Plus de 700 Milliards de centimes (en Dinar algérien) pour dédommager les terroristes et leurs familles.

 

Après la réhabilitation des chefs de l’Armée Islamique du Salut  et du GIA dont Abdelhak Layada, Kertali et Benaïcha c’est au tour de leurs partisans de bénéficier de la manne du dédommagement.

 

Ceux qui avaient pris les armes durant ce qui a été qualifié de décennie sanglante vont à leur tour toucher un bon pactole. C’est incroyable mais vrai. 97 millions de centimes seront alloués à chaque famille de terroriste mort ou ayant été arrêté pour appartenance à un groupe terroriste.

 

Sur 11930 dossiers 6510 familles de terroristes ont bénéficié de ces mesures qui s’inscrivent dans le cadre de la politique de réconciliation nationale. On ne sait pas quels sont les critères retenus pour bénéficier de ce pactole.

 

D’autre part, 8970 dossiers de travailleurs licenciés abusivement pour leur appartenance ou sympathie au FIS, ont été présentés à la commission de dédommagement.
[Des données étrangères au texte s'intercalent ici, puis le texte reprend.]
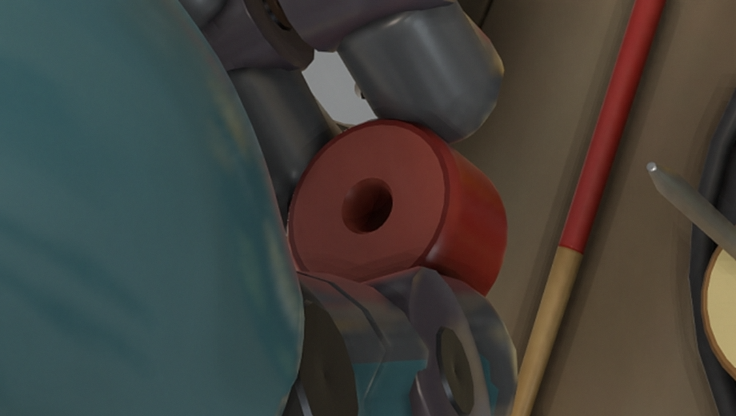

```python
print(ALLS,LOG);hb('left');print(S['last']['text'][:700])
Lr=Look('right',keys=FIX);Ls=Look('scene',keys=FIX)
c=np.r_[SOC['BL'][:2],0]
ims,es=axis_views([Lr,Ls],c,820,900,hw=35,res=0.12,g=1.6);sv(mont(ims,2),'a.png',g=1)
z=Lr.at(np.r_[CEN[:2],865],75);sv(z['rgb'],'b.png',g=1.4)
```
Finalement, 4800 dossiers ont été retenus et reconnus comme étant des salariés victimes réellement de l’arbitraire de l’administration. Les autres se sont avérés de simples opportunistes qui voulaient profiter d’une situation à laquelle ils étaient étrangers.

 

Un grand nombre des personnes dédommagées a atteint l’âge de la retraite. Pour cette raison, il a été versé la somme de 200 milliards à la caisse nationale de sécurité sociale pour faire bénéficier cette catégorie de salariés licenciés, d’une retraite normale.

 

Enfin, une troisième catégorie de salariés notamment des fonctionnaires et anciens militaires qui occupaient des postes sensibles et ne pouvant les réintégrer, il leur a été alloué une somme de 100 milliards de centimes qui sera répartie sou forme d’allocation mensuelle.

 

Quant à ceux qui se sont opposé au régime en dénonçant et le pouvoir maffieux des généraux Khaled Nezzar et Lamari Mohamed ainsi que leurs alliés AIS et GIA, ils ne sont pas concernés par les mesures de réconciliation nationale. Ils n’ont pas porté d’armes et ils n’ont pas tué des innocents l’état algérien ne voit pas la nécessite de les dédommager bien qu’ils ont quitté leur emploi et parfois contraint à l’exil après avoir subi les menaces des groupes armés et le harcèlement du pouvoir.

 

Une preuve de plus que les groupes armés étaient les alliés du pouvoir des généraux.